The majority’s new rule thus shifts the focus from the nature of the condition to the choice made by the injured person who was absolutely compelled to confront the hazard. This seems inconsistent with Lugo’s statement that courts are to remain focused on the nature of the hazard. Lugo, 464 Mich at 523-524 (“Accordingly, it is important for courts in deciding summary disposition motions by premises possessors in ‘open and obvious’ cases to focus on the objective nature of the condition of the premises at issue, not on the subjective degree of care used by the plaintiff.”).
See, also, Restatement, § 343A(2), comment g, p 221 (noting that “the fact that premises have been held open to the visitor, and that he has been invited to use them, is always a factor to be considered, as offering some assurance to the invitee that the place has been prepared for his reception, and that reasonable care has been used to make it safe”).
Although at least one iteration of the majority’s new rule would also seem to require that the risk be “previously unknown.” Ante at 473. Whether the risk was actually known or should have been known because it was open and obvious, the majority opinion makes it clear that effective unavoidability means that the injured person had no choice but to hazard the risk. If one has no choice but to cross the hazard, I cannot see why it matters whether he or she previously knew of the risk or not.

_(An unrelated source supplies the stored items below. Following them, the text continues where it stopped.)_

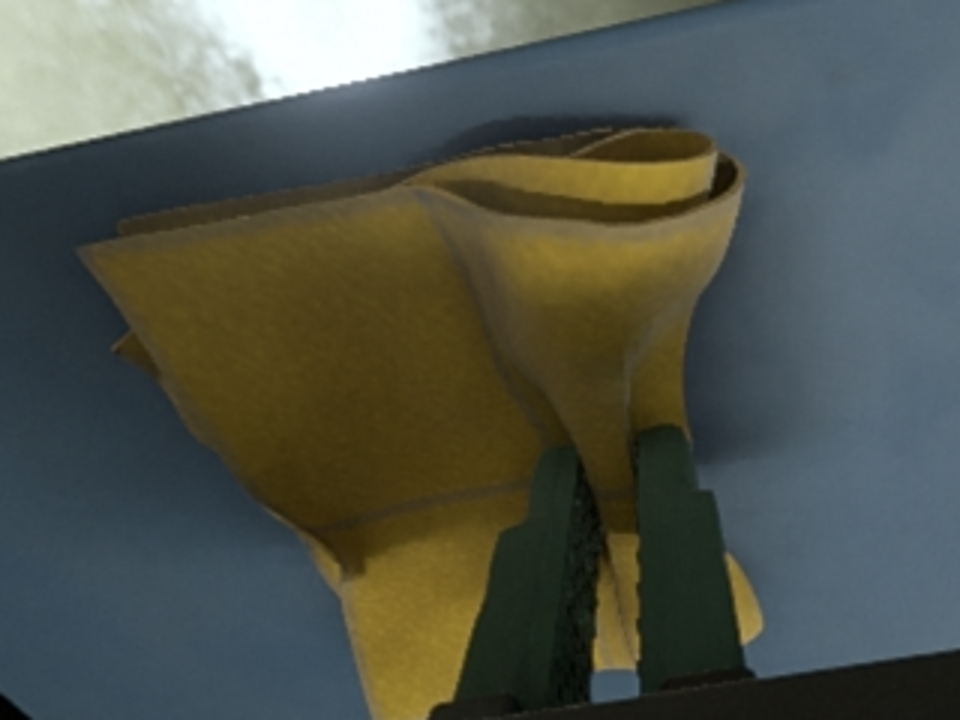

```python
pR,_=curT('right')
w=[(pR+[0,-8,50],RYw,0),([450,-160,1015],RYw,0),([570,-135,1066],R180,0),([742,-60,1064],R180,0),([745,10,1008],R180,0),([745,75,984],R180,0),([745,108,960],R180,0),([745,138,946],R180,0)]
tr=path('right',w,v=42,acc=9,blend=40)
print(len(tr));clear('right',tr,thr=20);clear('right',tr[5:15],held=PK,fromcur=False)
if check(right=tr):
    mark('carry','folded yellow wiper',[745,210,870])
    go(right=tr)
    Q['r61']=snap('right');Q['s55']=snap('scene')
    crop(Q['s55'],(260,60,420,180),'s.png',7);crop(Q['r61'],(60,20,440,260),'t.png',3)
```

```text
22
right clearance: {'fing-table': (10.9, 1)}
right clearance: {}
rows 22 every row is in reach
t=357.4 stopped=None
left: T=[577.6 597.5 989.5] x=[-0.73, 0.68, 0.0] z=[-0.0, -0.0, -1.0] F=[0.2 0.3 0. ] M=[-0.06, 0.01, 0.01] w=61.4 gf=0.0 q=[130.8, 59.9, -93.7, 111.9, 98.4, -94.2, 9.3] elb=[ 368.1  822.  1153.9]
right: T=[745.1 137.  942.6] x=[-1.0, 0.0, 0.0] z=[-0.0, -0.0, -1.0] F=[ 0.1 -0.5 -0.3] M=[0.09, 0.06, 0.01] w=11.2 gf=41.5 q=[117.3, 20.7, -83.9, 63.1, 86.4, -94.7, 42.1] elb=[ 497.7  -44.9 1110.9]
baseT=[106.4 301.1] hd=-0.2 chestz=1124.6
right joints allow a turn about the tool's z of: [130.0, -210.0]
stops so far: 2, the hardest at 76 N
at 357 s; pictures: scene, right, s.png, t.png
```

Despite its professions of adherence to the law, the only “predictability” the majority seeks to add to the law is the certainty of summary disposition for defendants in open-and-obvious cases. As I have pointed out, a premises possessor has little chance of predicting the possible extenuating circumstances that might arise and force an individual to choose between the risks of crossing a hazard versus the risks of not crossing. However, a premises possessor can predict with relative ease that invitees will proceed to encounter even an open and obvious hazard when it is blocking the only available entrance to the invitor’s business.
Further, I have not espoused a position that would require a landowner to keep his or her property in perfect condition at all times for all people. See ante at 481 n 56. Reasonableness — not perfection — is the standard by which a premises possessor’s duty is measured. And while I appreciate the majority’s introduction of Archbishop of Canterbury John Morton’s infamous medieval fork, a Morton’s Fork is a choice between two equally unpleasant alternatives. I do not think that asking a premises possessor to cast about a little Morton’s Salt to make the only *493approach to a business reasonably safe qualifies as an equally unpleasant alternative to potential liability for injuries. Rather than being a negative alternative, the premises possessor’s duty is a beneficial, protective measure imposed to lessen the possibility of injuring invitees and, hence, to avoid the imposition of liability.
Deposition testimony indicates plaintiff suffered a fractured T12 vertebra that required surgery, persistent nerve damage, and long-term pain.